Otherwise the results risk being irrelevant and impotent. It is
not adequate to take a pet theory and see how far it stretches.
In a complimentary way, the issue of craft-based practices will not
go away until the right theories are available. It does no good to
chastise tool developers for not applying psychological theories when
the psychology is in no position to offer meaningful and cost-effective
assistance.
One conclusion that can be reached from these considerations is that
it is important to evaluate applied theories in the context of the
outstanding research problems of a field. The field may be convinced
that the theories are worthwhile, and the theorists may be able to
derive sufficient requirements to ensure that their theories cover
a broad enough scope to the right depth.
Towards this end, this chapter explores the applicability and
usefulness of RODS, HASTI, and CoSTH in the context of a specific
field of tools research: reverse engineering tools. Reverse engineering
tools research is intimately concerned with cognitive support issues
(how to make system comprehension easier, for instance), it has
accumulated relatively deep craft wisdom about how to build such tools,
and yet it has a poor record of formalizing this knowledge in established
science-based theories. Two exemplar reverse engineering tools,
Rigi and
RMTool
are analyzed using RODS, HASTI, and CoSTH. The analysis reveals
the following:
- The theories concord with the beliefs within the reverse engineering
community concerning the cognitive advantages offered by the tools.
This provides a theoretical backing to the craft knowledge, and
simultaneously bolsters the confidence in the applicability
(scope, generalizability) of the theories.
- The cognitive support theories can reconstruct some of the design
ideas that were developed in subsequent design iterations of the
tools. This implies that if the theories could have been used
during development, some of the burdens of iterative redesign
might have been avoided. The suggestion to researchers is that
theory-based design methods can improve existing design methods.

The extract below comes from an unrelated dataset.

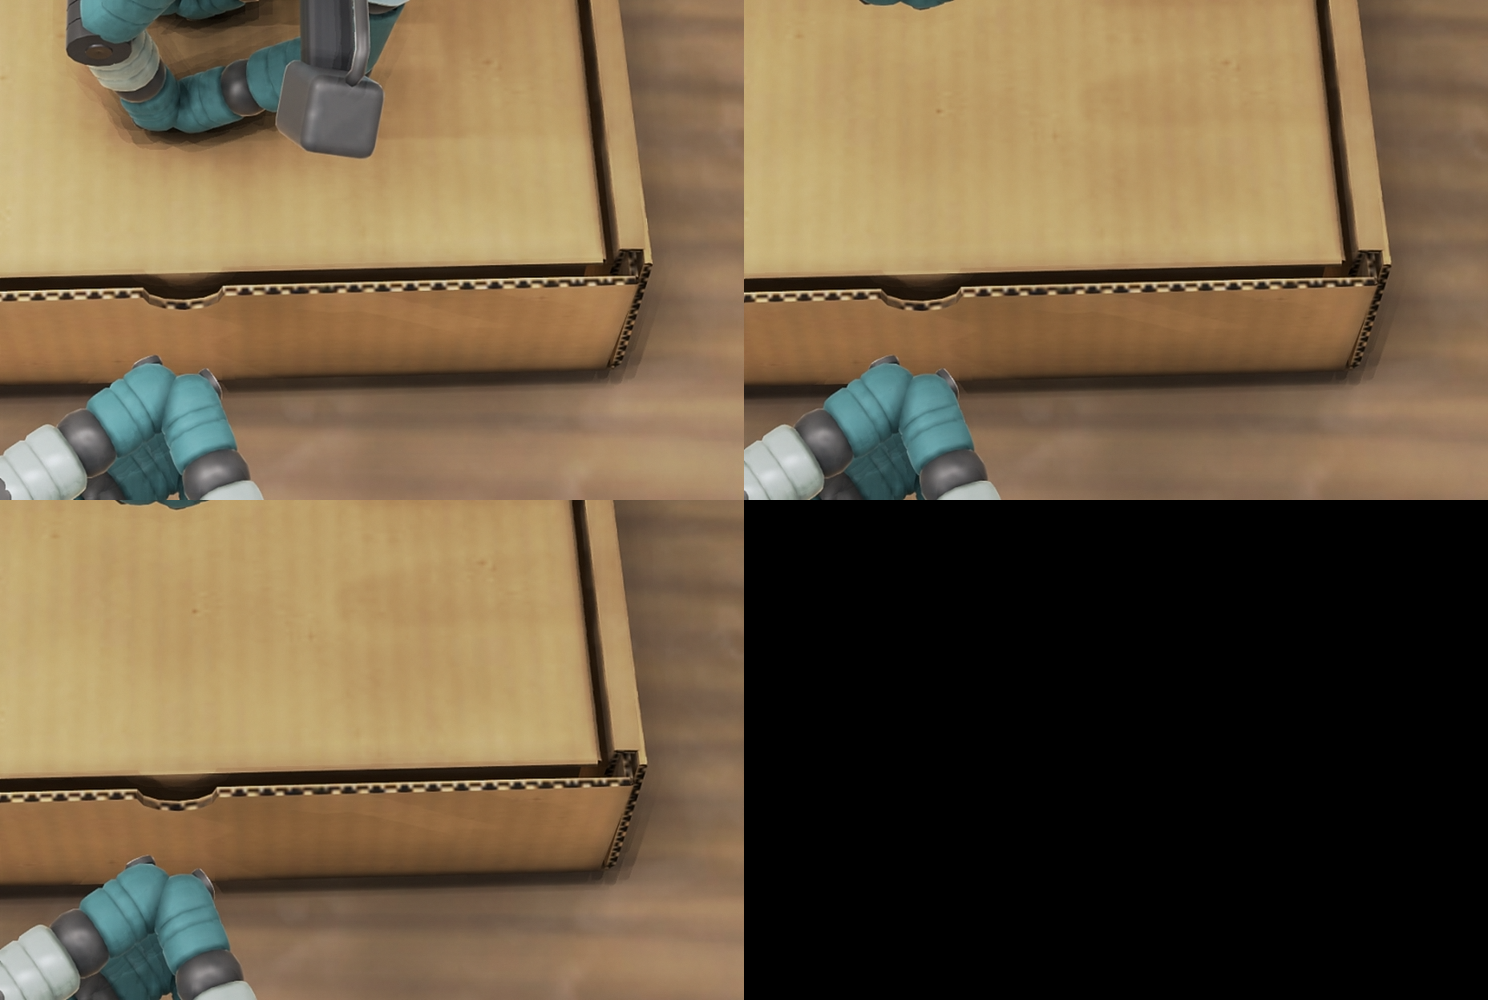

- Many of the central concepts of the tools could have been derived
at or before the time the tools were being created. The main
aspects of the theories effectively predate the tools. This implies
that the tools could conceivably have been developed with the assistance
of the theories. In the case of RMTool, the needed theories were
in place more than a decade before RMTool was developed. Although
it obviously is speculatively and inconclusion, the obvious
suggestion to researchers is that theory-based methods might yield
innovations that would take years to make otherwise.